Seuls ceux qui auront l’intelligence de reconnaître ces inflexions — et la discipline de s’y adapter sans délai — continueront à prospérer.
Qu’on commence par la carte du monde proposée lors du sommet d’Anchorage du 15 août 2025. Elle divise le globe en trois grandes zones d’influence — encore tracées selon des contours plutôt indulgents, et actuellement en cours de négociation pour une définition plus nette.
En termes simples, nous voyons l’ordre international se réorganiser après le sommet d’Anchorage (15 août 2025), le cessez-le-feu à Gaza (10 octobre 2025) et l’opération au Venezuela (3 janvier 2026).
Il devient désormais difficile d’éviter la conclusion évidente : les présidents Donald Trump et Vladimir Poutine, réunis en Alaska, se seraient partagé le monde. Le prochain sommet Trump–Xi est censé en apporter la bénédiction formelle.
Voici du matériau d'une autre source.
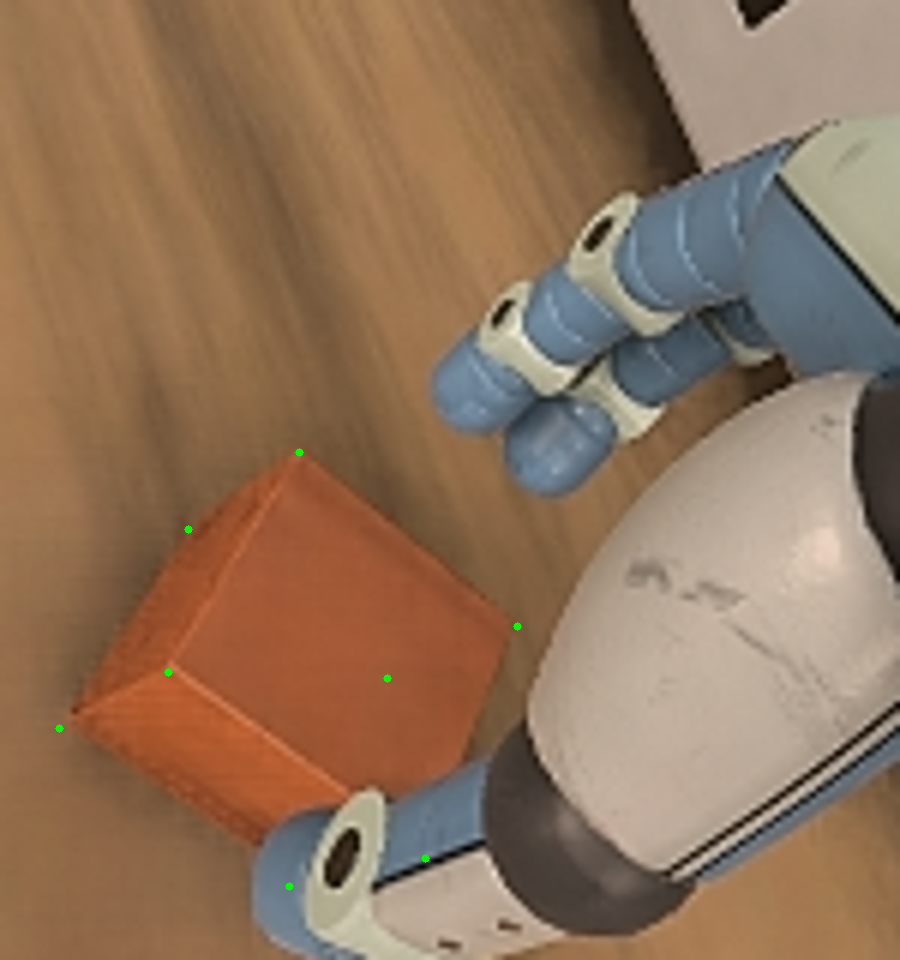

À l’heure actuelle, le seul document dont nous disposions est la carte de l’État-major général russe publiée par Andrei Martyanov. Elle partitionne le monde en trois sphères d’influence — un agencement qui ne contredit pas la rhétorique à la mode de la « multipolarité ».
Le droit international qui revient aujourd’hui est antérieur et relève, par son tempérament, d’un monde d’avant la guerre froide. Il ne tranche qu’une classe étroite de différends et laisse aux États une large liberté d’action, limitée principalement par les engagements qu’ils ont daigné reconnaître.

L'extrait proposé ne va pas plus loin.